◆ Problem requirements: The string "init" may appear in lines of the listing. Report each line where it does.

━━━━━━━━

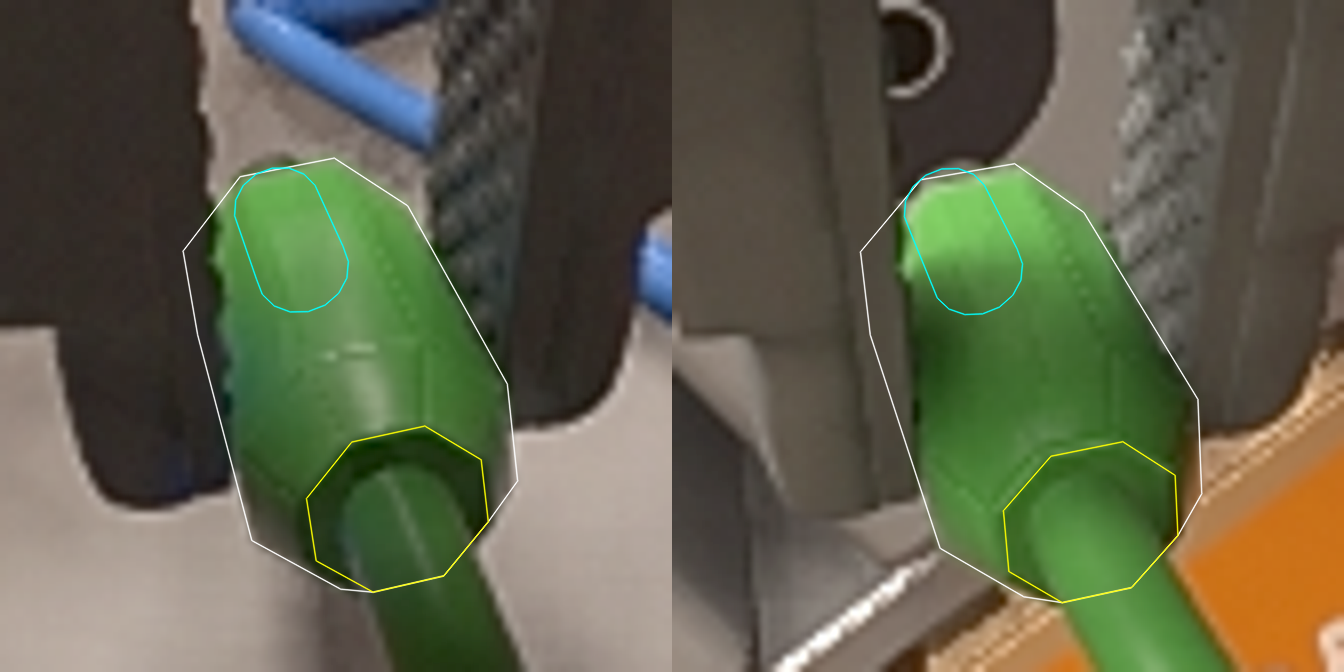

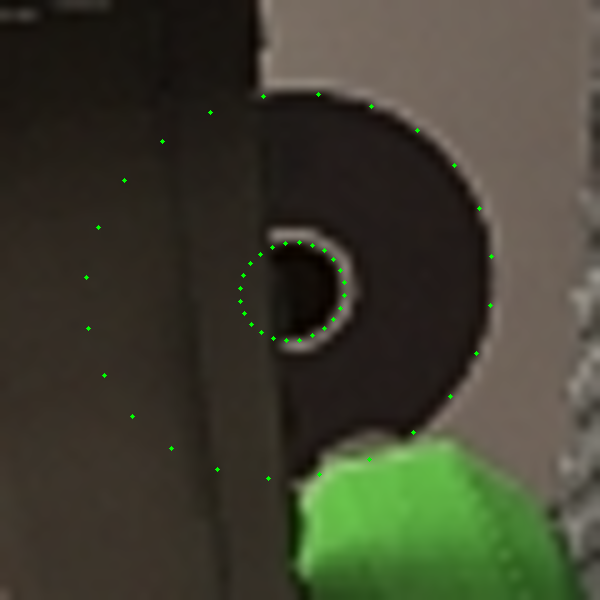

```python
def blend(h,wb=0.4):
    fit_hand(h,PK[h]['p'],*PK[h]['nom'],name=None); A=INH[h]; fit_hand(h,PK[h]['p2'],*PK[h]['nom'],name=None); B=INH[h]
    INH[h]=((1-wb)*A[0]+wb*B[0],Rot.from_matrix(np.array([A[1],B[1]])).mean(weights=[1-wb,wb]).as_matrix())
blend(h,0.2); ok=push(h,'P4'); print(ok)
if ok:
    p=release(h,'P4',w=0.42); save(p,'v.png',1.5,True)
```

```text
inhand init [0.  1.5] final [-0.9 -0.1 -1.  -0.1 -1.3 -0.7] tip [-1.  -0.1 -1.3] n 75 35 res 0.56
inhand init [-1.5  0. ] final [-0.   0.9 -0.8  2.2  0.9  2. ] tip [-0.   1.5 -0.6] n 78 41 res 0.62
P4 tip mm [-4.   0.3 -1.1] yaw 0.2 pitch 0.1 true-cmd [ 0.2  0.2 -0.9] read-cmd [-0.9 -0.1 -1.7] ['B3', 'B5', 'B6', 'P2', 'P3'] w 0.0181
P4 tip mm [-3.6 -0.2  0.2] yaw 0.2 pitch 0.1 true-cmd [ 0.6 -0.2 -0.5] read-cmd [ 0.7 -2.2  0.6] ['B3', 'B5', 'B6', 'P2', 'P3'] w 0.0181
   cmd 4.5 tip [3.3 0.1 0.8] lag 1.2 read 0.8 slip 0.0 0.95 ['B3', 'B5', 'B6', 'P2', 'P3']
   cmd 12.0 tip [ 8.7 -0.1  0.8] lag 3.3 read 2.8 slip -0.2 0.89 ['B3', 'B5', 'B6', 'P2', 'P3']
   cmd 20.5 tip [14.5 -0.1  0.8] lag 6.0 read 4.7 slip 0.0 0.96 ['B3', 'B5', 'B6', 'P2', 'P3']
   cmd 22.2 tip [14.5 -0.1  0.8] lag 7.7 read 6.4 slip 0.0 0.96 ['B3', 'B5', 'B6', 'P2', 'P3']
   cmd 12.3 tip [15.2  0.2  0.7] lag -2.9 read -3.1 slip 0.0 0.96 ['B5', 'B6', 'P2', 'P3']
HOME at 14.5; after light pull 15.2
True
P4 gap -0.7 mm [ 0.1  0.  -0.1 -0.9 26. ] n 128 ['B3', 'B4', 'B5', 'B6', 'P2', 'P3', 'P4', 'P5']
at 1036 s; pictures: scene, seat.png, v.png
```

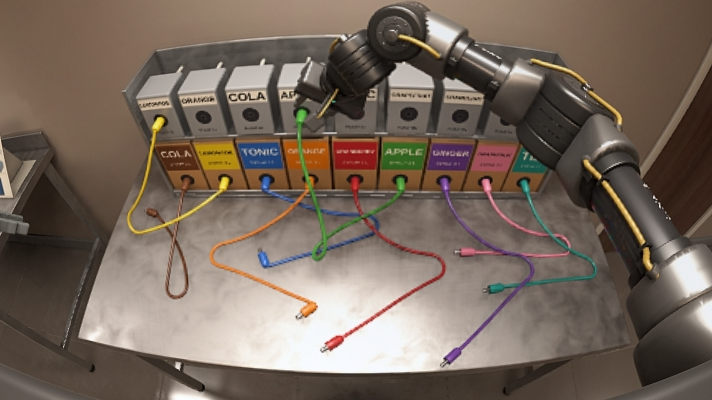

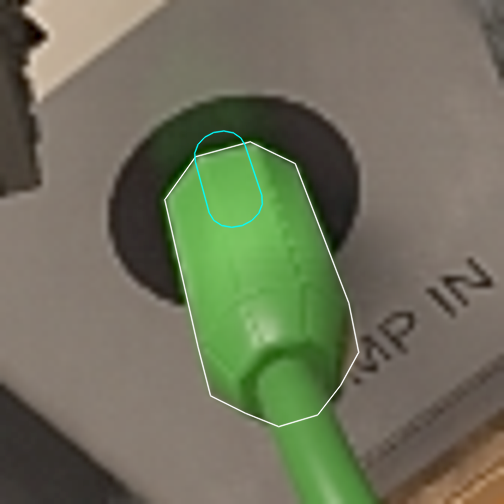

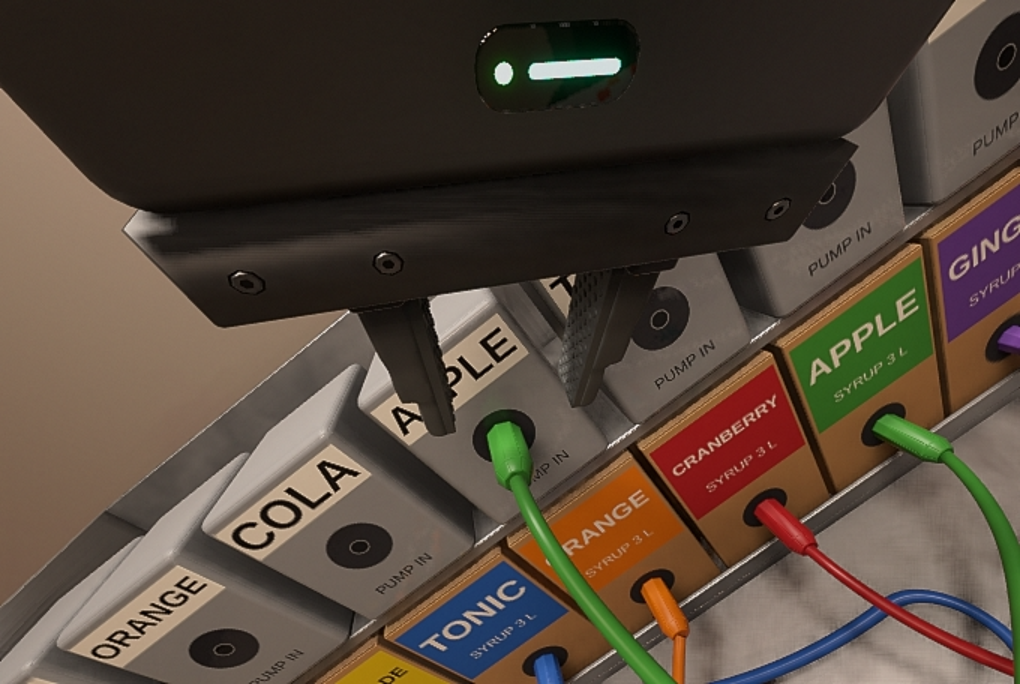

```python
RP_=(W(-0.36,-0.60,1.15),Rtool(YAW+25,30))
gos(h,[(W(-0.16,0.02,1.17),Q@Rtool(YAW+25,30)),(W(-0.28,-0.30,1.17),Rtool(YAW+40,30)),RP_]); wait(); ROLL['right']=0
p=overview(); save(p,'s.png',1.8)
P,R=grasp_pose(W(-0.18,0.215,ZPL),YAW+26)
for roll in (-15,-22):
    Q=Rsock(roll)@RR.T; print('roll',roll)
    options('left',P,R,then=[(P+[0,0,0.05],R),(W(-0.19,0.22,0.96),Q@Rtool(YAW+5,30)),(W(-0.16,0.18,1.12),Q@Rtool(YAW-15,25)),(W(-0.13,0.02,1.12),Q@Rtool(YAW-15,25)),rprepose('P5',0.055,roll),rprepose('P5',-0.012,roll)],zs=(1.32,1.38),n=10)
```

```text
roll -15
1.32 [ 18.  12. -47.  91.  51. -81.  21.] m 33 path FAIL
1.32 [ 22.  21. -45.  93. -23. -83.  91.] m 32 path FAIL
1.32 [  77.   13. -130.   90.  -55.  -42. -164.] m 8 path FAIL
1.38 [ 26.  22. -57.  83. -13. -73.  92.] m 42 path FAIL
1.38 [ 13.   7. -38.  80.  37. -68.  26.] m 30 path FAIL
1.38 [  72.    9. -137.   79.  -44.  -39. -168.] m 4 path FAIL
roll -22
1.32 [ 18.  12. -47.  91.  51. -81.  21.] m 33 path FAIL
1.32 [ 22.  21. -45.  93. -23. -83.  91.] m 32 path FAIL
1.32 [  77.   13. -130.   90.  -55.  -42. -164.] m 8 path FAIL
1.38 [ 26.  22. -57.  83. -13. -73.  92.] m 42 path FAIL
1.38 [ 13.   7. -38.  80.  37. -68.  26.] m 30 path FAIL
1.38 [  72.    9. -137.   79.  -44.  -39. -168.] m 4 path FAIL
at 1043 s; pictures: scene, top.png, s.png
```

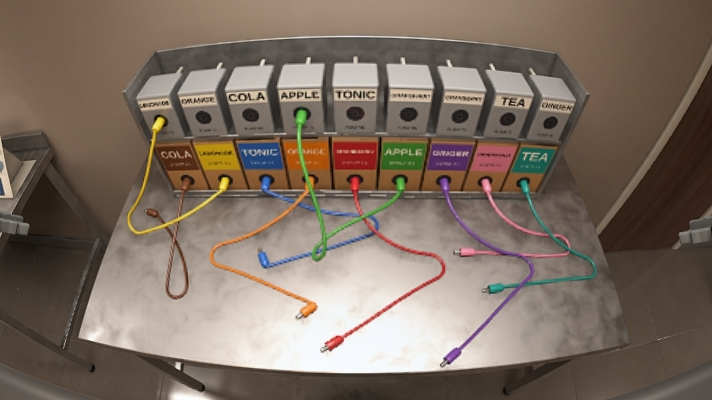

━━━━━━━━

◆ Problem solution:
inhand init [0.  1.5] final [-0.9 -0.1 -1.  -0.1 -1.3 -0.7] tip [-1.  -0.1 -1.3] n 75 35 res 0.56
inhand init [-1.5  0. ] final [-0.   0.9 -0.8  2.2  0.9  2. ] tip [-0.   1.5 -0.6] n 78 41 res 0.62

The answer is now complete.